As I generally am only a viewer I make an exception today to comment on how I am still AMAZED at the lack of knowledge by most labs/Er personnel/and practitioners regarding home testing. I have home tested for 15 years and found this site to be the educator that excels. I continually run into puzzled looks when I mention this subject. A recent visit to an ER was no exception as the nurses had NO clue when I mentioned I home tested! So little progress in all these years..no education provided I assume. We can all be VERY thankful for this site and the members who share their knowledge! I learned it all right here and still check in. I was the 1st "Zipper" back in 1998/99 but had to change my name. Anyone remember me? Janie? BillieO? I hope you're all doing well and having wonderful holidays. I'm not here often but always grateful you are! zipped
 
I found that many older people or people with older family members are familiar with home INR testing. This is due to the other illnesses that require anticoagulant therapy.
 
Hey Zipper

Pleased to make your acquaintance :)

Always good to see an "old timer" drop by

The issue of warfarin management is vexing, it shows to me how non mainstream this is, and sadly even within the professional speciality ignorance abounds.

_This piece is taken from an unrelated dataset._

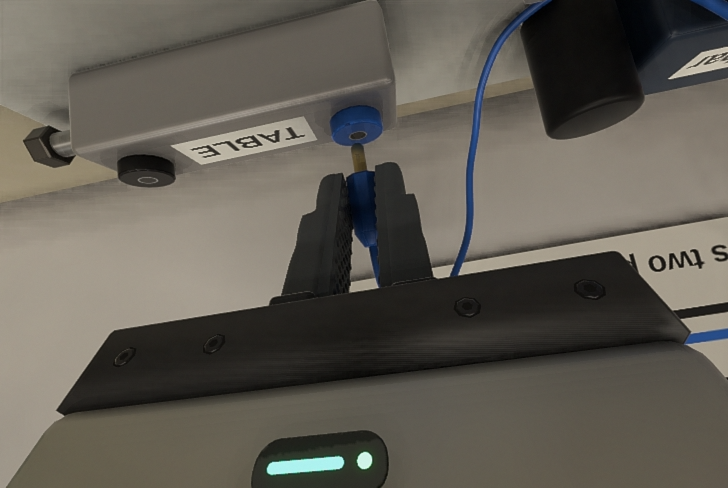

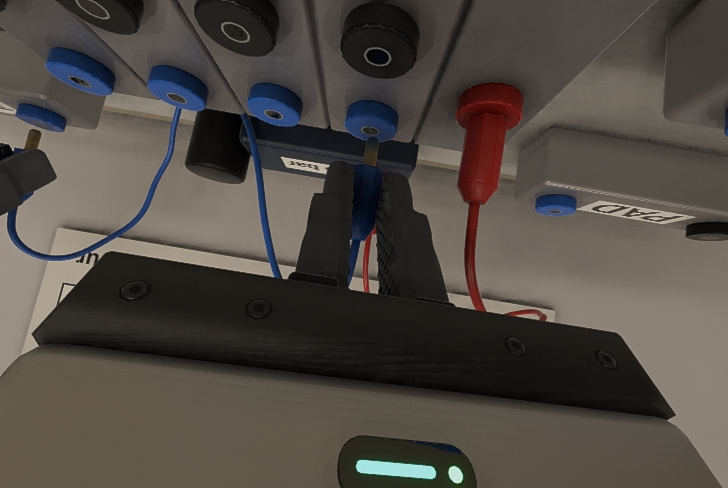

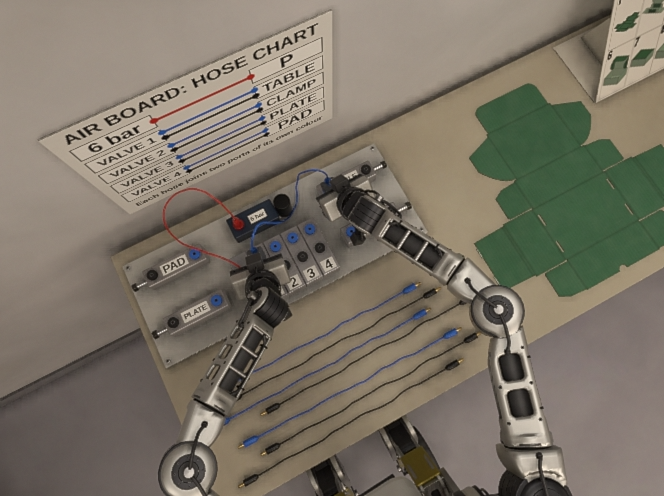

I have taught myself more in two years than many professionals (so called) seem to know.

Sad isn't it
 
Here in the UK, in September 2014 our national regulator recommended home testing for certain conditions in preference to going to clinics because of the comparable quality of test results and massive reductions in strokes etc which the closer monitoring enables. This was just as I left hospital from my own replacement mechanical aortic valve surgery, and having a high-pressure job I wanted to self-monitor as soon as possible, both for convenience and improved management.

Currently we have to buy the machine (I have a CoaguChek XS) and then test strips and Warfarin are provided on prescription. I test weekly, and send results every month to a hospital anticoagulation clinic who officially manage my doses (though in reality, having researched Warfarin management online I am self-managing when occasionally needed) and I go in once every six months for a comparable test at the clinic.

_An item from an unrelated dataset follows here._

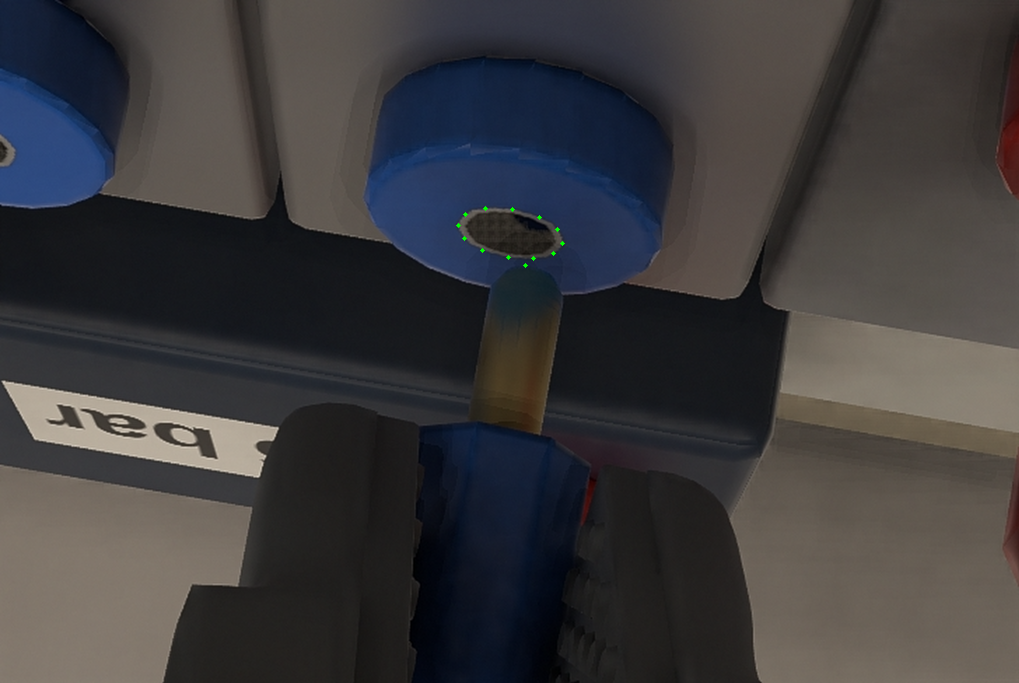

I am the only person that my GP knows who is doing this, and the medical practice probably has over 15,000 patients it serves. The hospital anticoagulation clinic also seems to have only a few self-testers, but there are now posters advertising the option to patients. As many people on Warfarin are quite elderly they may not be as receptive to self-testing as younger patients (my mother is an example), or indeed be able to do so, but there are so many advantages to it for both patient and health service I am sure awareness will improve and self-testing will become more widespread.